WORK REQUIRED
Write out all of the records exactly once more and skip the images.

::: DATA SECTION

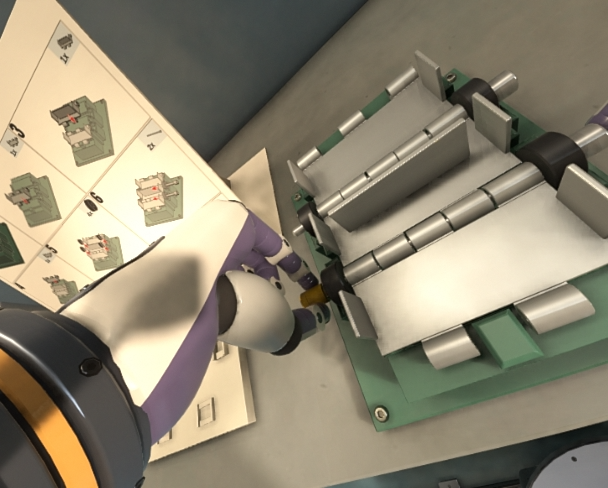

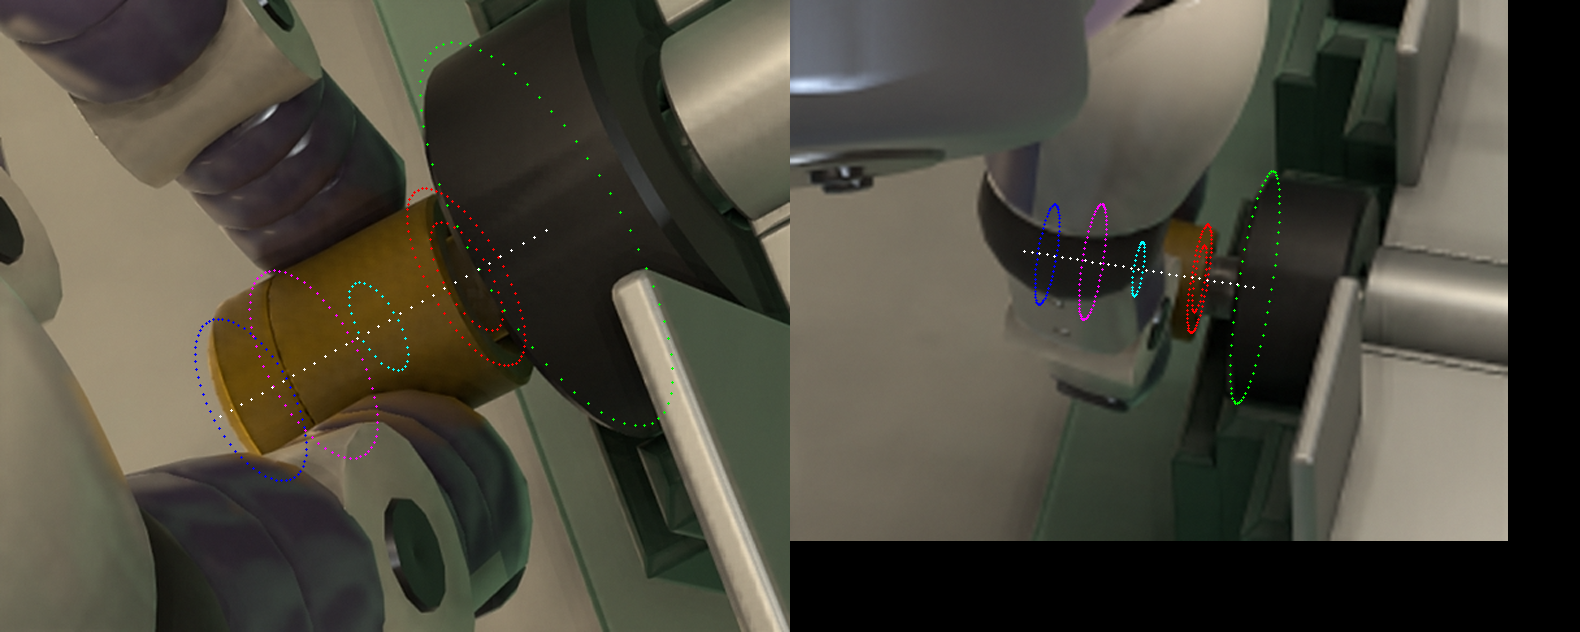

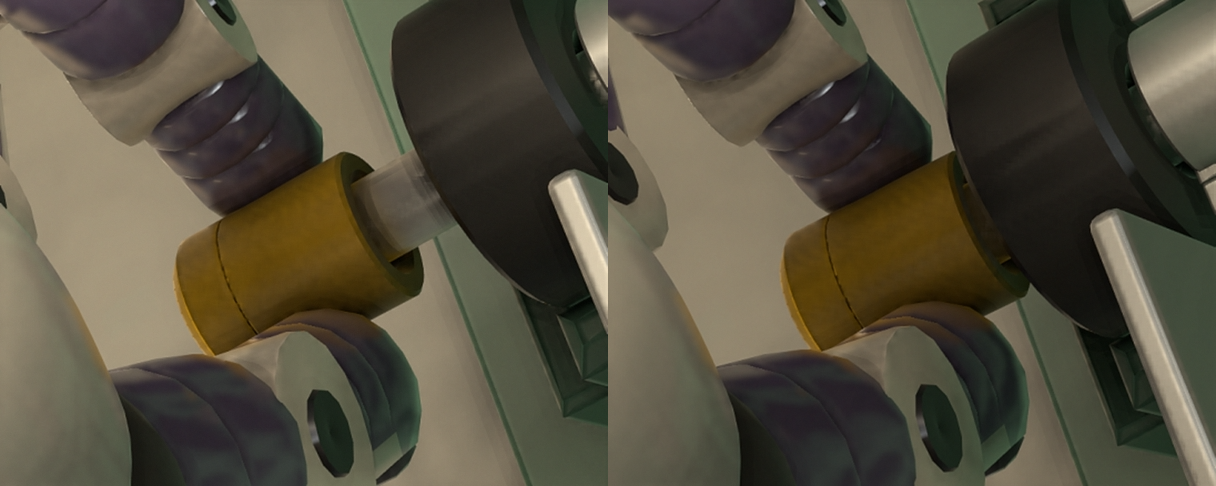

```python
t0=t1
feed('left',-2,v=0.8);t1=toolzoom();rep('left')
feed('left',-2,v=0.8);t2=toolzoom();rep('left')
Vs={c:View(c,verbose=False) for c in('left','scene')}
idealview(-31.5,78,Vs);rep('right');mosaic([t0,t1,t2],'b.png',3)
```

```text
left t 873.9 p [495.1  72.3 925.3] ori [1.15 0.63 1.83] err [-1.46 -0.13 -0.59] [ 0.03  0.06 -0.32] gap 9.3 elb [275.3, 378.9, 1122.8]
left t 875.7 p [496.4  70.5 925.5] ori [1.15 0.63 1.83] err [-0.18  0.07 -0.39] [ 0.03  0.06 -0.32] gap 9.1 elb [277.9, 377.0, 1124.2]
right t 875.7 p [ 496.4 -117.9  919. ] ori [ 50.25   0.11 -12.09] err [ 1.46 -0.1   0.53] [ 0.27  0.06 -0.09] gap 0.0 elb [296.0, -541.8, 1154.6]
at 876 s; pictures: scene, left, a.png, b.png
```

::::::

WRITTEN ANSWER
```python
t0=t1
feed('left',-2,v=0.8);t1=toolzoom();rep('left')
feed('left',-2,v=0.8);t2=toolzoom();rep('left')
Vs={c:View(c,verbose=False) for c in('left','scene')}
idealview(-31.5,78,Vs);rep('right');mosaic([t0,t1,t2],'b.png',3)
```

```text
left t 873.9 p [495.1  72.3 925.3] ori [1.15 0.63 1.83] err [-1.46 -0.13 -0.59] [ 0.03  0.06 -0.32] gap 9.3 elb [275.3, 378.9, 1122.8]
left t 875.7 p [496.4  70.5 925.5] ori [1.15 0.63 1.83] err [-0.18  0.07 -0.39] [ 0.03  0.06 -0.32] gap 9.1 elb [277.9, 377.0, 1124.2]
right t 875.7 p [ 496.4 -117.9  919. ] ori [ 50.25   0.11 -12.09] err [ 1.46 -0.1   0.53] [ 0.27  0.06 -0.09] gap 0.0 elb [296.0, -541.8, 1154.6]
at 876 s; pictures: scene, left, a.png, b.png
```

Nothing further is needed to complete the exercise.